De la captivité à la rédemption
En 2017, à la suite de la défaite territoriale de l’ÉI, Chouay tente de fuir. Elle est capturée avec son enfant par les Forces démocratiques syriennes. Enceinte, elle subit une césarienne dans un hôpital militaire avant d’être transférée avec ses deux enfants dans le camp de réfugiés d’Al-Roj, en Syrie, où elle restera cinq longues années.
Selon les dires de son avocat, Dominique Shoofey, relayés par le Journal de Québec, les conditions de vie dans ce camp étaient « terribles », et auraient pu conduire à une radicalisation encore plus profonde. Pourtant, affirme-t-il, Chouay y développe plutôt le désir sincère de se réhabiliter et de reconstruire une vie stable pour ses enfants.
Elle est rapatriée au Canada en octobre 2022, en même temps qu’une autre ressortissante canadienne, Kimberly Polman, également accusée de terrorisme. Arrêtée dès son arrivée à l’aéroport de Montréal, elle est inculpée de plusieurs chefs d’accusation liés au terrorisme. Trois d’entre eux seront abandonnés à la suite de son plaidoyer de culpabilité.
Un verdict qui divise
Libérée sous caution après 110 jours de détention, elle est placée sous des conditions très strictes : bracelet GPS, interdiction de réseaux sociaux, couvre-feu, thérapie obligatoire, interdiction de contact avec des personnes radicalisées, et surveillance policière mensuelle.
Selon les rapports psychiatriques cités par les deux médias, son risque de récidive est « extrêmement faible ». Elle poursuit actuellement des études au cégep, a renoué avec sa famille, et affirme ne plus adhérer à l’idéologie de l’État islamique.
Le directeur des poursuites pénales du Canada, George Dolhai, déclare que cette sentence a pour but « de protéger la communauté » tout en reconnaissant « les pas démontrés et évalués » de la jeune femme vers la réintégration.
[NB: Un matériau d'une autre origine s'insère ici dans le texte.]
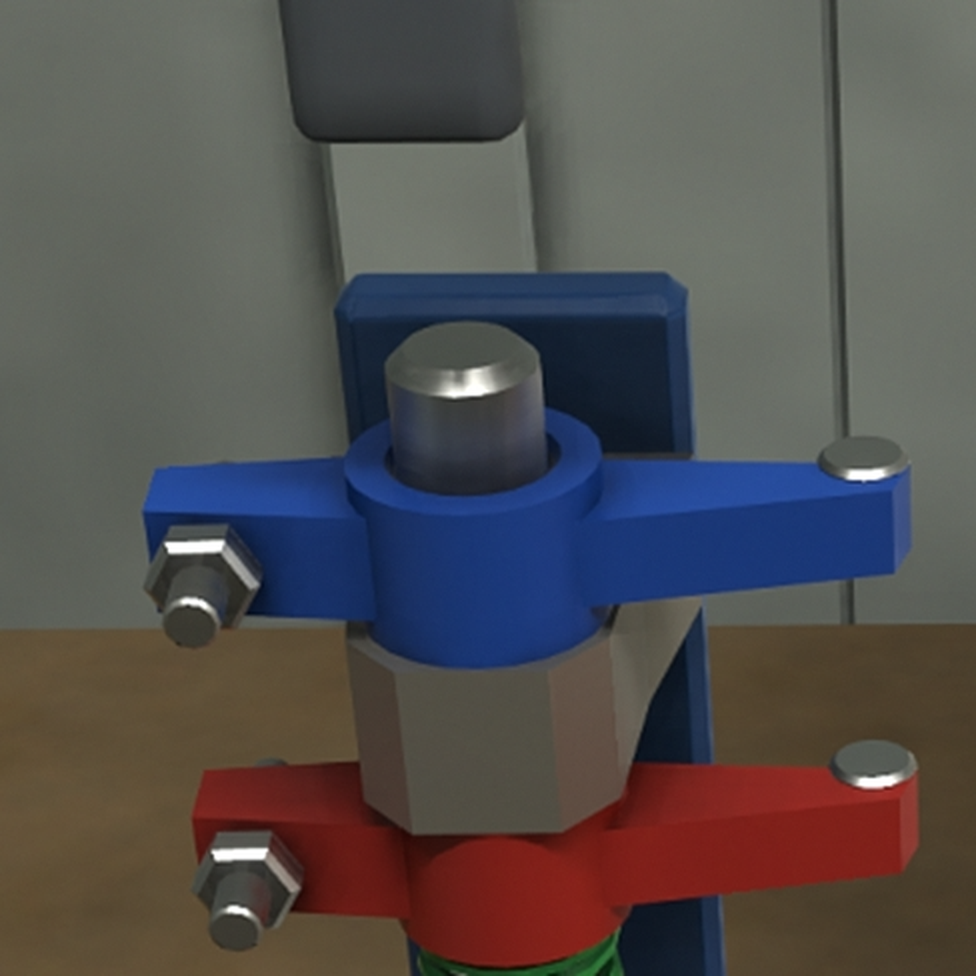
La juge a semblé convaincue de sa sincérité, saluant l’effort de transformation amorcé après une expérience vécue « dans une autre vie ».
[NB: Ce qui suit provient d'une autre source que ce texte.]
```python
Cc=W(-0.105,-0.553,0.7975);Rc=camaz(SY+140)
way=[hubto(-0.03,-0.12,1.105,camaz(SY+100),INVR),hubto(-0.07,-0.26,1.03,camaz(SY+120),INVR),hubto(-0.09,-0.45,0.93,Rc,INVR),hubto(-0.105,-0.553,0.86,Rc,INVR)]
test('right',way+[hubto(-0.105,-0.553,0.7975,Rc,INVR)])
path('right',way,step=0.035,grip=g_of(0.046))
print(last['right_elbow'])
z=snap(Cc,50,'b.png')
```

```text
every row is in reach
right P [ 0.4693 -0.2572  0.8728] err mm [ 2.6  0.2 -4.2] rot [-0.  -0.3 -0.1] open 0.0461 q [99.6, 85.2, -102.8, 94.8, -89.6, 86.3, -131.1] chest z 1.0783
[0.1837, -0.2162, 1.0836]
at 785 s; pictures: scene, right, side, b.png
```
Mais cette clémence provoque aussi la stupeur dans une partie de la population. Si certains y voient une démonstration de compassion et de réhabilitation possible, d’autres s’inquiètent du précédent créé par une telle décision. Quelle image projette-t-on à l’étranger et auprès des jeunes Canadiens tentés par le djihadisme, lorsque le soutien à un groupe aussi violent se solde par un jour symbolique de détention?
À une époque où les menaces idéologiques restent bien présentes, ce jugement ouvre un débat fondamental : entre justice punitive et justice réparatrice, où faut-il tracer la ligne quand il s’agit de terrorisme?